Mi casa está al pie de la montaña; el tejado de tejas marrón oscuro se mimetiza con las copas de los árboles. Una voluta de humo asciende desde la pequeña cocina. Sé que mi madre ha vuelto del huerto y acaba de encender la estufa para cocinar arroz. Me pregunto qué estará cocinando esta noche. ¿Un guiso de pescado con pepinillos en vinagre, o panceta de cerdo estofada con muchas ciruelas chinas, muy tierna, ligeramente tostada y muy aromática? El estómago vacío empieza a rugir mientras el bosque bulle con el viento, que comienza a traer un ligero frescor.
Recuerdo las semillas que brotaron por primera vez de la tierra. Eran tan verdes, temblando de debilidad y orgullo infinito. Atravesaron la espesa tierra y emergieron cuando cayeron las frescas lluvias del cielo.

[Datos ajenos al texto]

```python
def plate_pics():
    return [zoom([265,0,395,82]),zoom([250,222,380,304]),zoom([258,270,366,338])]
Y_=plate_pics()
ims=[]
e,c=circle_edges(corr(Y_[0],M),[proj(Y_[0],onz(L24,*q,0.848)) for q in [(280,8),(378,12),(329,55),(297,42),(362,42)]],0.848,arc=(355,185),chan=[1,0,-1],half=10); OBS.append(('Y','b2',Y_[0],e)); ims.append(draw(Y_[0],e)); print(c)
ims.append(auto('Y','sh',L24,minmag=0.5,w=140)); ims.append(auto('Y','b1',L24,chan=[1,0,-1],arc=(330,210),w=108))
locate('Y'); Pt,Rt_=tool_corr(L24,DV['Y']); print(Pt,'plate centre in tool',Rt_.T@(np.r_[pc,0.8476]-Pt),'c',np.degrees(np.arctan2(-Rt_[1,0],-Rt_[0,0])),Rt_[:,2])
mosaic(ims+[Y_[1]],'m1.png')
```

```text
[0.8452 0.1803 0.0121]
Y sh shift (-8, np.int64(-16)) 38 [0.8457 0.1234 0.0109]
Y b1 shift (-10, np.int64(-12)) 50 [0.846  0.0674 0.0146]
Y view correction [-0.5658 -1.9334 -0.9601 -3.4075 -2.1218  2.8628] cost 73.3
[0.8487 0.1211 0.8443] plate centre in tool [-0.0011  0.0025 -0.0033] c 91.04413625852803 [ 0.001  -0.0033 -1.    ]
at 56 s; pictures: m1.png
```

A menudo acompañaba a mis padres al huerto. Cuando era niño, mi madre me decía: «Ponte las sandalias, que el huerto tiene muchas espinas». Pero yo no quería ponérmelas porque me gustaba la sensación de la tierra suave y húmeda acariciando mis pies. Mi padre era quien daba el primer golpe de azada, y mi hermano cantaba. Siempre cantaba cuando iba al huerto. El huerto parecía ser todo nuestro maravilloso mundo . Nuestro huerto estaba conectado con el bosque, separado solo por un seto de yuca. Los árboles del huerto y del bosque eran frondosos, salvo que los del bosque crecían sin orden alguno. Crecían libremente, se alzaban libremente, extendían su sombra libremente, y las ardillas de colas esponjosas corrían, saltaban y trepaban libremente.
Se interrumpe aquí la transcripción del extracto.